Заключительная глава монографии посвящена проблеме советской разведки накануне германского вторжения. Анализируя опубликованные к настоящему времени документы, Гланц приходит к выводу, что действовала она в целом вполне эффективно, так что «советские военные и политические руководители, так же как и многие нижестоящие фигуры в иерархии командования, хорошо знали о немецких приготовлениях к нападению. Разведка дала адекватное представление о масштабах этих приготовлений, равно как и весомые свидетельства агрессивных намерений немцев» (1, с. 254), несмотря даже на то, что аналитические разделы докладов составлялись с оглядкой на предполагаемую точку зрения Сталина и потому содержали предвзятые интерпретации излагаемых в тех же докладах фактических сведений. Неверие «вождя» в близость нацистской агрессии автор объясняет тем, что Сталин, осознавая сам факт германской угрозы, тем не менее «не осознавал остроты угрозы и масштабов грядущего нападения немцев». Кроме того, по мнению Гланца, Сталин «хорошо понимал, что война неотвратима, но считал, что ее можно избежать до 1942 г., когда программа военных реформ будет завершена. Активные обманные действия немцев, последующие немецкие операции на Балканах и откладывание “Барбароссы” до конца июня могли поспособствовать этому заблуждению. Усилившиеся указания на грядущее вторжение в июне по идее должны были вывести Сталина из этого заблуждения – но после того как он однажды уже убедил себя в том, что войну можно оттянуть, ему было бы трудно изменить свои неверные представления» (1, с. 257). Всегдашняя подозрительность генсека вкупе с верой в собственную непогрешимость обернулись, таким образом, против него самого.

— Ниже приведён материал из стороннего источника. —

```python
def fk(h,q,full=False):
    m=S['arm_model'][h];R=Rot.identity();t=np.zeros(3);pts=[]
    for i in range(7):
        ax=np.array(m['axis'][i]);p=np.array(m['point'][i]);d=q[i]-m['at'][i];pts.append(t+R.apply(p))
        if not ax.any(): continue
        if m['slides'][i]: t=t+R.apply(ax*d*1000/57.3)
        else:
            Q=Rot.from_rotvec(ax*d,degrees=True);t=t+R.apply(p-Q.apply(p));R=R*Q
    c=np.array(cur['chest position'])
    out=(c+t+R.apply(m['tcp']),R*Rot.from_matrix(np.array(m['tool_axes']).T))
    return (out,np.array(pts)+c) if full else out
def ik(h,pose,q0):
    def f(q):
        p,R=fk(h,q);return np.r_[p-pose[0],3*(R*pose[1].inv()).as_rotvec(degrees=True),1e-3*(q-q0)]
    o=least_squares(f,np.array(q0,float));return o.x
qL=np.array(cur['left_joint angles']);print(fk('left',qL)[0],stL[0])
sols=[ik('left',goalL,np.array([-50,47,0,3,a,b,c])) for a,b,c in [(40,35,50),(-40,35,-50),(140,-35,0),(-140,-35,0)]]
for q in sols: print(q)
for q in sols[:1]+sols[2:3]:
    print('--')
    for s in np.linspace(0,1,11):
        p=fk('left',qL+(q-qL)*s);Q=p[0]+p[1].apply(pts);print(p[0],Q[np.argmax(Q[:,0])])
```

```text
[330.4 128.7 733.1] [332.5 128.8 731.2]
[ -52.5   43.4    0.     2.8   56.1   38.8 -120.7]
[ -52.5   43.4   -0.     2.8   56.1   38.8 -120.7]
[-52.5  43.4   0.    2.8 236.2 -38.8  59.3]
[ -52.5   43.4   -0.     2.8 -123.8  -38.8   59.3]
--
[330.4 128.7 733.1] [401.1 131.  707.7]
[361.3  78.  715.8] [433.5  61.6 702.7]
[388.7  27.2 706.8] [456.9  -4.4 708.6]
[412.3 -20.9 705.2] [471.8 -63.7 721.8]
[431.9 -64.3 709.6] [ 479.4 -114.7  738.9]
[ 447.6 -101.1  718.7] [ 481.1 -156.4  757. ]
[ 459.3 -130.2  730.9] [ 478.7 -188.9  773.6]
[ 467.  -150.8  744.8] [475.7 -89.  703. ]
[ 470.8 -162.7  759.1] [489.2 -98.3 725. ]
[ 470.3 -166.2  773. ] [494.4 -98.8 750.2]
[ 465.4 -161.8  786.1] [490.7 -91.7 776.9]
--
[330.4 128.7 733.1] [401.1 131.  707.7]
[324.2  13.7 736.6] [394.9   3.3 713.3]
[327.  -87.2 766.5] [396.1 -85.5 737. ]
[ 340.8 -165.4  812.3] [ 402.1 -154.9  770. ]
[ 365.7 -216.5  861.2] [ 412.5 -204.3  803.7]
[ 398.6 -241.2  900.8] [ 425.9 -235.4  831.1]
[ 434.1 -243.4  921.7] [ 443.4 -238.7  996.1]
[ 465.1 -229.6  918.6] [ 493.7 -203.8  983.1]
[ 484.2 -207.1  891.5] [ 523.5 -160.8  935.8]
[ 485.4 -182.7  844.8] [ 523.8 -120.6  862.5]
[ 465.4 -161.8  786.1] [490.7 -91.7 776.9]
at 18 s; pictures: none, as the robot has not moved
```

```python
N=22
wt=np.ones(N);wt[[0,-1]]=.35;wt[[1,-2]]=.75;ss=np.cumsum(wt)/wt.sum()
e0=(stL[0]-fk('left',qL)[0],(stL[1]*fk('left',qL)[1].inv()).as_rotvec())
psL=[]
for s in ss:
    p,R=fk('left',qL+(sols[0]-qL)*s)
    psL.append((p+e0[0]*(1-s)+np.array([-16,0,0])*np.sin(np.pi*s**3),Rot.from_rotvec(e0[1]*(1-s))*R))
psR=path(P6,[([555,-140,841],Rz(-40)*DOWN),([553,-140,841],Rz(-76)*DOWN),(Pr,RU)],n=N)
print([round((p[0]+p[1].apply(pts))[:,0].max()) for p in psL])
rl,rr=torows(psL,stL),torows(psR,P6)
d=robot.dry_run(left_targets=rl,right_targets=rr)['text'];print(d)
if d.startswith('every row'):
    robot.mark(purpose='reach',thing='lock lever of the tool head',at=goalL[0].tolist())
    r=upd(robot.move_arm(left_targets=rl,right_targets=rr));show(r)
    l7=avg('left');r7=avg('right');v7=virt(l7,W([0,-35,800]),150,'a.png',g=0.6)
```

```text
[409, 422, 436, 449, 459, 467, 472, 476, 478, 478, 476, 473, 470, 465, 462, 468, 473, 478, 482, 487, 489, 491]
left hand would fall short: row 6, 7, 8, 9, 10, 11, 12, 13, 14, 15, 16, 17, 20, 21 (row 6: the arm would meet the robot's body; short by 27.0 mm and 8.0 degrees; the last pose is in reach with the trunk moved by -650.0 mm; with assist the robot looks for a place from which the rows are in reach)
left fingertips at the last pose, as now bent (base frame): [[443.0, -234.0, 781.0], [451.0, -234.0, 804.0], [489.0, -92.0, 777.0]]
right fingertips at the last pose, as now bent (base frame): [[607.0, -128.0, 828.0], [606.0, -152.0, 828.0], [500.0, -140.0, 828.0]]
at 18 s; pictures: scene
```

Подводя итоги, автор делает вывод, что «в 1941 г. Красная армия была страшно не готова к войне» (1, с. 260); проводившиеся в то время спешные мероприятия по ее перевооружению и реорганизации могли быть закончены не ранее лета 1942 г. Сталин, по мнению Гланца, хорошо это понимал, так что главной движущей силой его внешней и военной политики в 1939–1941 гг., особенно же в первой половине 1941 г., был прежде всего страх перед неминуемо надвигающейся германской агрессией. «Это понимание, – пишет автор, – создало ясный контекст для кажущихся иррациональными советских дипломатических и военных мероприятий с 1939 по лето 1941 г. И это также объясняло кажущуюся иррациональной реакцию Сталина и советского политического и военного руководства на предоставленные разведкой весной 1941 г. ясные указания на близость войны» (1, с. 260).